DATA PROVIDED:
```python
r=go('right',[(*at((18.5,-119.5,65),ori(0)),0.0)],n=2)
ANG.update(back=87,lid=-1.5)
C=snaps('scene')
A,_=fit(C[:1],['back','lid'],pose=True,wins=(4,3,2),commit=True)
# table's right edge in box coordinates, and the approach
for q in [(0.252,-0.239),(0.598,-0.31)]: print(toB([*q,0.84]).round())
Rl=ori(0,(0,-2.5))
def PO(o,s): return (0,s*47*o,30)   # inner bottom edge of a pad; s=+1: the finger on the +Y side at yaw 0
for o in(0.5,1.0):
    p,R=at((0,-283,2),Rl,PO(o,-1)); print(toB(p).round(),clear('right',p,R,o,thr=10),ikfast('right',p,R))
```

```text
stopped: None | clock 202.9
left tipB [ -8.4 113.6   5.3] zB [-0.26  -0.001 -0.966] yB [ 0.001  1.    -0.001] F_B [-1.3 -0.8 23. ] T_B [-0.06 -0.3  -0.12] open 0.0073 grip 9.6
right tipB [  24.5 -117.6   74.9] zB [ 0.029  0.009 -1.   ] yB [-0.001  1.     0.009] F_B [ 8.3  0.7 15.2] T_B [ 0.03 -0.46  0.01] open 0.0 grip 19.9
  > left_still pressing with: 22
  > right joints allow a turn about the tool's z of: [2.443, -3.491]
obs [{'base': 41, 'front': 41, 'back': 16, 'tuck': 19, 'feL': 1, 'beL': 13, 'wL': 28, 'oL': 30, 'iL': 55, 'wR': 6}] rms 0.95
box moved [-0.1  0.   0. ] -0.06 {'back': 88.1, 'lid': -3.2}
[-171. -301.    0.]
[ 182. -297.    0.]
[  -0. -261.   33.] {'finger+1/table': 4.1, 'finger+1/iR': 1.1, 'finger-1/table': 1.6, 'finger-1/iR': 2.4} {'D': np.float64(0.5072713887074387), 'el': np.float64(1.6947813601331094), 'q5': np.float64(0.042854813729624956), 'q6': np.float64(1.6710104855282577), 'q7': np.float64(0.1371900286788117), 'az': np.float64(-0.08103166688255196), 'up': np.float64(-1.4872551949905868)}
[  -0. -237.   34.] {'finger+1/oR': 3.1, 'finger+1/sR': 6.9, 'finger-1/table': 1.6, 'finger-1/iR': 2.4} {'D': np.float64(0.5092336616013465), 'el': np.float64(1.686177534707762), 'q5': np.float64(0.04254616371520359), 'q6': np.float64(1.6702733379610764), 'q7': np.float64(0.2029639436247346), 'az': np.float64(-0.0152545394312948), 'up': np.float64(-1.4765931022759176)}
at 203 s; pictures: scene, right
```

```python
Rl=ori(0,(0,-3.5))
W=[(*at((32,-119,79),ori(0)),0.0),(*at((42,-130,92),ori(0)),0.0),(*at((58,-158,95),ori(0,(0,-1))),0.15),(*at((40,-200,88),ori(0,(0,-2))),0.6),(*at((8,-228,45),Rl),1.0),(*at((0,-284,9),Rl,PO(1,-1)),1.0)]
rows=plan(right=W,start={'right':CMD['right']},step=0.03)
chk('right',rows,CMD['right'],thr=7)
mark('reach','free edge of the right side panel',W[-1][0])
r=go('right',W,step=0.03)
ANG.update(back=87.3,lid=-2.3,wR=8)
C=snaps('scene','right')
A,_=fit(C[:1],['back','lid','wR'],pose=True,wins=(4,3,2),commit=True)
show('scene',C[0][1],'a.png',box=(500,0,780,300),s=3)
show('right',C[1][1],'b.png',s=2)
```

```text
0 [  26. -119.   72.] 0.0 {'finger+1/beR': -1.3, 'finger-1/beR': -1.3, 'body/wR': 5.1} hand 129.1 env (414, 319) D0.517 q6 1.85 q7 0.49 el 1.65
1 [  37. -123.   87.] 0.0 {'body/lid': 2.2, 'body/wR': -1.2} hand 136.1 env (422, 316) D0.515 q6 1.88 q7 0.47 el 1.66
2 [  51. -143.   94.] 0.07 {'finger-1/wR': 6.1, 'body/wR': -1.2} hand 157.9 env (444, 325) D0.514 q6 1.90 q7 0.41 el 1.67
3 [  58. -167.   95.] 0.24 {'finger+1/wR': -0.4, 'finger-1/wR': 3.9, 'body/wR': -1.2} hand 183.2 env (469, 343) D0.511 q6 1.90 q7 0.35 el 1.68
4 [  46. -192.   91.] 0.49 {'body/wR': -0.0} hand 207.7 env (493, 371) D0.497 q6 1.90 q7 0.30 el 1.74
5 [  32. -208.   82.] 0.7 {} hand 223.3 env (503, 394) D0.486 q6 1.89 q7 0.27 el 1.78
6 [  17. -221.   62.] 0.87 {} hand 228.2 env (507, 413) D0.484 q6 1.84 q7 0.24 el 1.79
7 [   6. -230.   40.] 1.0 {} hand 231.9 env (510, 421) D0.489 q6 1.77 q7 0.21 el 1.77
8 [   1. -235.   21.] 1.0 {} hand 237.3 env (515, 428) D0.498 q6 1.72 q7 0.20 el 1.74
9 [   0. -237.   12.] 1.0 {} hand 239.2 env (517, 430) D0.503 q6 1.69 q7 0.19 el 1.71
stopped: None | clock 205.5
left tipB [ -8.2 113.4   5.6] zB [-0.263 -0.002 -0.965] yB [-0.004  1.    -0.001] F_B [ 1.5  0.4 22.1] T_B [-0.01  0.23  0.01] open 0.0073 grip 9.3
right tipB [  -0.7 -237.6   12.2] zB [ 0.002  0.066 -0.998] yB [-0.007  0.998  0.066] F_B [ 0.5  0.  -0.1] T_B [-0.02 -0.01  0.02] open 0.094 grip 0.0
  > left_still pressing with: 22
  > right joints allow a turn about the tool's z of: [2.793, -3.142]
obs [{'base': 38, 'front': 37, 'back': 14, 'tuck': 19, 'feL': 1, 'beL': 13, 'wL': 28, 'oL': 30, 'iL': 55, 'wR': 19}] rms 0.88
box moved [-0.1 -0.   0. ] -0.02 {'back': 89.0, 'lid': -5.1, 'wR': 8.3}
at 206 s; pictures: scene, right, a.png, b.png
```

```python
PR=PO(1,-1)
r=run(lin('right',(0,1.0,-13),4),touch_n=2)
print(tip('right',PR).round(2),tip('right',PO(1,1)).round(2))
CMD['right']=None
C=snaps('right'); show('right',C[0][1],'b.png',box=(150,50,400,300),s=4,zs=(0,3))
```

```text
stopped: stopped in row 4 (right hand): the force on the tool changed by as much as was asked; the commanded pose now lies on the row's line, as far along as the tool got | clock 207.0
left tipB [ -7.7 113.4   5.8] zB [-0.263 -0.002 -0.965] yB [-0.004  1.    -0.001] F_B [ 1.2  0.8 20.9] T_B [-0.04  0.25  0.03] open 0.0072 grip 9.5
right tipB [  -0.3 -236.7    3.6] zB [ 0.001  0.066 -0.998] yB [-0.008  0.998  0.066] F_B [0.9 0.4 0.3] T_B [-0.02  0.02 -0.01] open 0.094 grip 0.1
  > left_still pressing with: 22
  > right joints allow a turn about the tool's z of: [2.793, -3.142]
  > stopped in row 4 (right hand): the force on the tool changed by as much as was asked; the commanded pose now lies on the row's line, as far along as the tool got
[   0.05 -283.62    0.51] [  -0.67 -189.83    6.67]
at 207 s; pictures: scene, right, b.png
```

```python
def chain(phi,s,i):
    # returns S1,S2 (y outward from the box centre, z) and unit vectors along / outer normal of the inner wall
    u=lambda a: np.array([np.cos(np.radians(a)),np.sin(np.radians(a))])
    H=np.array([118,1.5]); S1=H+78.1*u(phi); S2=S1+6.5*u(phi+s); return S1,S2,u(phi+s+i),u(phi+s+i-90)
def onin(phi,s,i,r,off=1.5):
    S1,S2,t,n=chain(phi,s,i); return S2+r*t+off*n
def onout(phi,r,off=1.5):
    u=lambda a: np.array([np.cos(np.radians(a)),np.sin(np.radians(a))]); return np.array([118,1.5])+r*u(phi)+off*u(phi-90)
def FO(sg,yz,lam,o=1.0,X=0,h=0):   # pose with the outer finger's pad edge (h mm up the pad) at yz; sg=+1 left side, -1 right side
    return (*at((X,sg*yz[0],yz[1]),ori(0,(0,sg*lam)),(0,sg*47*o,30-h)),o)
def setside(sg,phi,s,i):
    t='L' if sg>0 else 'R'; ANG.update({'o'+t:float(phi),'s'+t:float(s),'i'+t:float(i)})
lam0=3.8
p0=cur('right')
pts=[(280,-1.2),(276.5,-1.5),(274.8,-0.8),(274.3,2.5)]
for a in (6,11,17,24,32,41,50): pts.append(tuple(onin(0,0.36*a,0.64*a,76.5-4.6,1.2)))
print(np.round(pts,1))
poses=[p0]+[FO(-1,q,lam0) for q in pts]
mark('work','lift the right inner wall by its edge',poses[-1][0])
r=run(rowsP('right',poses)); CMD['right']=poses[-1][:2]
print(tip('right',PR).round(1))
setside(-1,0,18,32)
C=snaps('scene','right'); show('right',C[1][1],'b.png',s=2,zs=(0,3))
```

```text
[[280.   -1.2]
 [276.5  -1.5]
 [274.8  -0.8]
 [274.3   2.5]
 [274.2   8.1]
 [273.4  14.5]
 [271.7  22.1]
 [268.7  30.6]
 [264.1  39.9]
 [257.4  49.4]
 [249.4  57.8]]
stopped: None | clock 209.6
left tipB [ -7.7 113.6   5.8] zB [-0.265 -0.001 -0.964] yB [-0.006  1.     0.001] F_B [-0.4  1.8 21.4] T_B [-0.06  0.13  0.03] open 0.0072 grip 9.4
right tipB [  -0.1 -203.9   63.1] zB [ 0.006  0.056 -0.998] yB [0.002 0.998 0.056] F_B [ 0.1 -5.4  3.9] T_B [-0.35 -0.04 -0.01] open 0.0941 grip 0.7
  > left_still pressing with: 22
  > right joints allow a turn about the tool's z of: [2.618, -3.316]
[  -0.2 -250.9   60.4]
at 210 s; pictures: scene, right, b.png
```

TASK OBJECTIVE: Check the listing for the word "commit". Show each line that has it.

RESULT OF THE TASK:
A,_=fit(C[:1],['back','lid'],pose=True,wins=(4,3,2),commit=True)
A,_=fit(C[:1],['back','lid','wR'],pose=True,wins=(4,3,2),commit=True)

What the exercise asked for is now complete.